Elise could feel the blood mounting to her face.
“I have seen it happen, and it ain’t pretty.”
It took Elise a moment to regain her composure. She could feel her heart beating in her ears.
“I see.” She nodded icily.
“You’re a talented scientist, Elise,” Harold said. “Don’t turn into some radical over this.”
Elise fumed the whole way home, stopping for gas and for flowers in order to slow her progress and give herself better recovery time. This would not be the right day to come home with a cloud over her head: they had a birthday dinner to go to—Chrissy’s sister’s. The whole Noyes clan in all its bustling good spirits would be there. But Harold’s alternately apologetic and strong-arm tactics remained tangled around her like the beginning of an unraveling thread. Clearly, she had been naïve. She knew Genron did not support scientific digression. This was the difference between the for-profit and nonprofit world—Genron was driven, after all, by the bottom line. Somehow, though, Elise had imagined her own practical assessment of the benefits—the minimal adjustments to the existing science and the incredible promise of these first results—could be a proxy for the company’s. But this had been hubris. She coul
d admit this. And the self-delusion of this confidence was disturbing.
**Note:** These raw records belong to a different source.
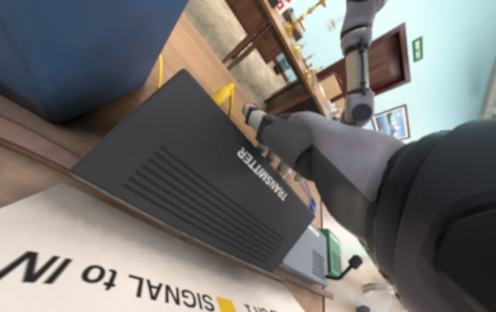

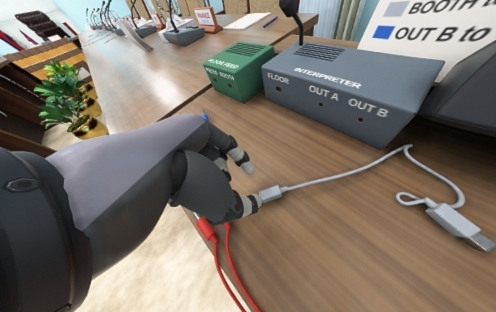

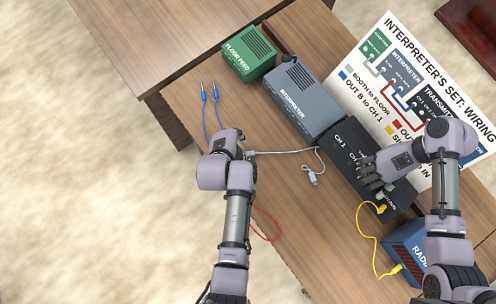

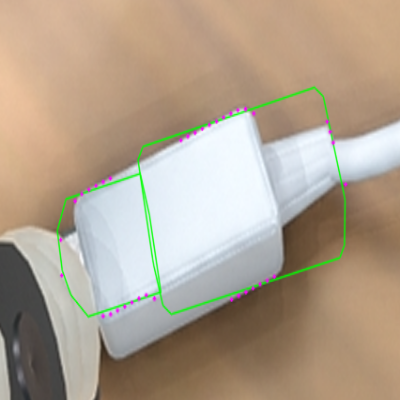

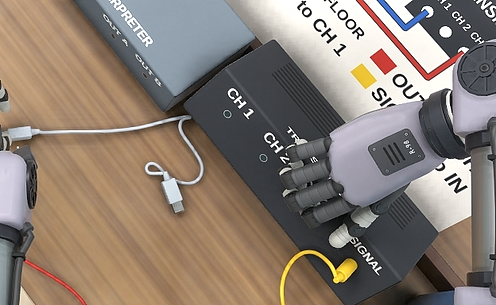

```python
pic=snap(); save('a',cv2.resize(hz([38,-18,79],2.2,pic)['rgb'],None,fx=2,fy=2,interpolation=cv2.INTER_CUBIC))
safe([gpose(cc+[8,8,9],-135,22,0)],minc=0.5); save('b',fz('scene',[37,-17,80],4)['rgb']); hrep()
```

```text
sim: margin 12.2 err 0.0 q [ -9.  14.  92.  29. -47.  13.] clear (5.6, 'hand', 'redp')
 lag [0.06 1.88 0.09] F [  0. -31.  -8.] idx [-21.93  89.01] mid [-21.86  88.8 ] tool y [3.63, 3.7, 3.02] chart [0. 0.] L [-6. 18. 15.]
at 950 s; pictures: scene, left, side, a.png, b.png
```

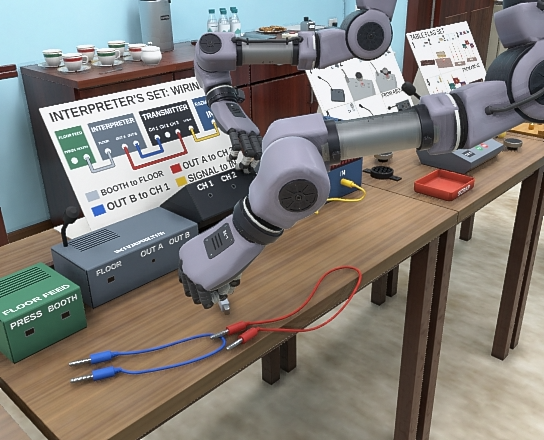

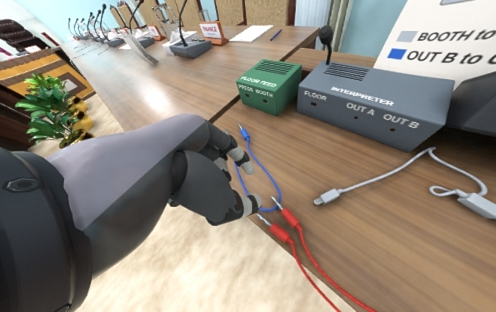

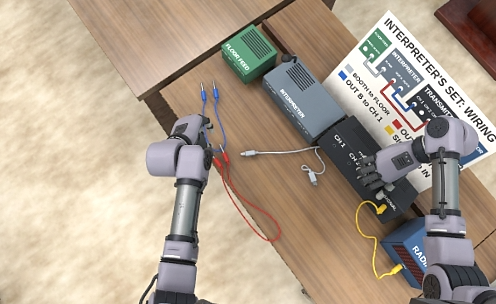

Ordinarily she would have called Jenny. What is this? she would have railed at her. Bureaucratic blindness? This is why American science is falling behind—the great corporate quashing of innovation for the sake of profit. Or she would have tried to persuade her of the benefits of continuing the research—she would have argued for the moral necessity of pursuing this research, and gotten nowhere. She would have searched for more practical-minded, innovative arguments for how, ultimately, even such a tiny market could be turned into a piece of the profit puzzle. Jenny had a powerful voice. If she could be swayed, she could sway others.
But given the present circumstances, Elise did not do this. And there was, in a way, some relief that accompanied this. Because if Elise really thought about it—if Elise really imagined the conversation they would have—she knew what side Jenny would take. It was the elephant that had stood in the room between them ever since Elise had joined Genron. And their friendship was the reason Elise did not want to look at it.
When Elise arrived home, Chrissy and the boys were ready to go. Chrissy had packed a bag of homemade sesame noodle salad, wine, and mini-Playmobil sets for each of the kids. And she had dressed the boys in their cutest Angela Noyes–knit sweaters and baby jeans, and put her own hair back in a pretty, turquoise-studded clip. The whole scene made Elise, on top of everything else, feel like resting her head against the steering wheel and going to sleep. But instead, she climbed out and handed Chrissy the flowers, scooped up the boys, and tried to be normal and warm and unembittered.
This did not fool Chrissy. “What’s wrong?” She frowned. “I know my family can be—”
“It has nothing to do with the party,” Elise said.
Chrissy raised her eyebrows. Nigel looked up at Elise searchingly. “It’s fine, it’s fine, it’s fine, it’s fine,” Elise said, shaking her head against his warm, soft hair. “Just give me a minute.”